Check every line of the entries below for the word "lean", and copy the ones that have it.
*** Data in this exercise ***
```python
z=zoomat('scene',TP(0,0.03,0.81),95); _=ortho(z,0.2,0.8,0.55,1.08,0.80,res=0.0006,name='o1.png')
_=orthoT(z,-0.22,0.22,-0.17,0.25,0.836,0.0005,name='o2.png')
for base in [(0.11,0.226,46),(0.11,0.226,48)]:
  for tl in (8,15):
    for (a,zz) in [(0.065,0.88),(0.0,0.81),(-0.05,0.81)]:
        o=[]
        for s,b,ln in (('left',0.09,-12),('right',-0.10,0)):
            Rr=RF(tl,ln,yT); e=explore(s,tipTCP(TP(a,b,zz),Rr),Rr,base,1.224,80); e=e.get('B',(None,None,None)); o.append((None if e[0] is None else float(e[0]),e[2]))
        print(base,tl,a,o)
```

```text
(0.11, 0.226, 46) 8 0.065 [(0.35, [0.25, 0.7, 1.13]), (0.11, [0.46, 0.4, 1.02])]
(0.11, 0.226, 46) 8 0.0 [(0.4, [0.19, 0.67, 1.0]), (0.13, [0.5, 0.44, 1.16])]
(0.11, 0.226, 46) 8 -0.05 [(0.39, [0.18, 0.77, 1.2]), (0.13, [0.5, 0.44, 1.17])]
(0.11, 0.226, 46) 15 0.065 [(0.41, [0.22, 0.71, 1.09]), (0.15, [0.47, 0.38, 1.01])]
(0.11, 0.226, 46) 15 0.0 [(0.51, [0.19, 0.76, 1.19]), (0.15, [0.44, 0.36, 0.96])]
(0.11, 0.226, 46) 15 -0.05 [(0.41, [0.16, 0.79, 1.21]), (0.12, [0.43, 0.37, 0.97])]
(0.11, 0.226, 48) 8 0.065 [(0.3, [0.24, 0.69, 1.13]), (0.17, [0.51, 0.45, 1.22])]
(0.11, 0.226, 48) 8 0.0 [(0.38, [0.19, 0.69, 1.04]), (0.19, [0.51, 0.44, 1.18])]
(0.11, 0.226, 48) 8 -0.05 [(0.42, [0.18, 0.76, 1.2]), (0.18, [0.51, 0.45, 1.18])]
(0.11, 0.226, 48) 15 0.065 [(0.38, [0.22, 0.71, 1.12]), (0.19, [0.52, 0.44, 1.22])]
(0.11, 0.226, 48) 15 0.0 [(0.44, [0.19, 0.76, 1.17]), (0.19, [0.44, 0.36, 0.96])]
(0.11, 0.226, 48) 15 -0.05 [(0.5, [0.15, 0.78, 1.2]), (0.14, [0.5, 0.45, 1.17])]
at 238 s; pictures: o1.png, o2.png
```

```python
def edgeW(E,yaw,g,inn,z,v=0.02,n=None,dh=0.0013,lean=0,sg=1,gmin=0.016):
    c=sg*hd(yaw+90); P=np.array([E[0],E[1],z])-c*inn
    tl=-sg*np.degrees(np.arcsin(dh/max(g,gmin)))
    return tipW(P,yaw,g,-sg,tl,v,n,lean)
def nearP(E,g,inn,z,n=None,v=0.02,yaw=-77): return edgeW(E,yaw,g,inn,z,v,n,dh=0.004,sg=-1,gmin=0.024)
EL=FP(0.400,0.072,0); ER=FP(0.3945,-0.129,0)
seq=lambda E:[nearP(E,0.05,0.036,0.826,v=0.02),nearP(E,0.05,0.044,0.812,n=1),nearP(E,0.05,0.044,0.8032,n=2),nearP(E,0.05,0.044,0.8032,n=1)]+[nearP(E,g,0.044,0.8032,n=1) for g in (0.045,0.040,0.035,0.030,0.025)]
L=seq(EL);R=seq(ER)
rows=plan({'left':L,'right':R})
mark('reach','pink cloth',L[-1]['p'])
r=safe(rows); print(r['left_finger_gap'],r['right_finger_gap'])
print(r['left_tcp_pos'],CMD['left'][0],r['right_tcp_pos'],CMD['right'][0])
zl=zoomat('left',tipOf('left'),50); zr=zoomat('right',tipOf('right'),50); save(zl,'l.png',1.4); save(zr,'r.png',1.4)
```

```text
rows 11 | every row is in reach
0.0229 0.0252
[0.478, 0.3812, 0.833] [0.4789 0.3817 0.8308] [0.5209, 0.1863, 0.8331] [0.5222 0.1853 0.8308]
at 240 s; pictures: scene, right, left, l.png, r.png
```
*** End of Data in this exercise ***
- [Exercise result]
def edgeW(E,yaw,g,inn,z,v=0.02,n=None,dh=0.0013,lean=0,sg=1,gmin=0.016):
    return tipW(P,yaw,g,-sg,tl,v,n,lean)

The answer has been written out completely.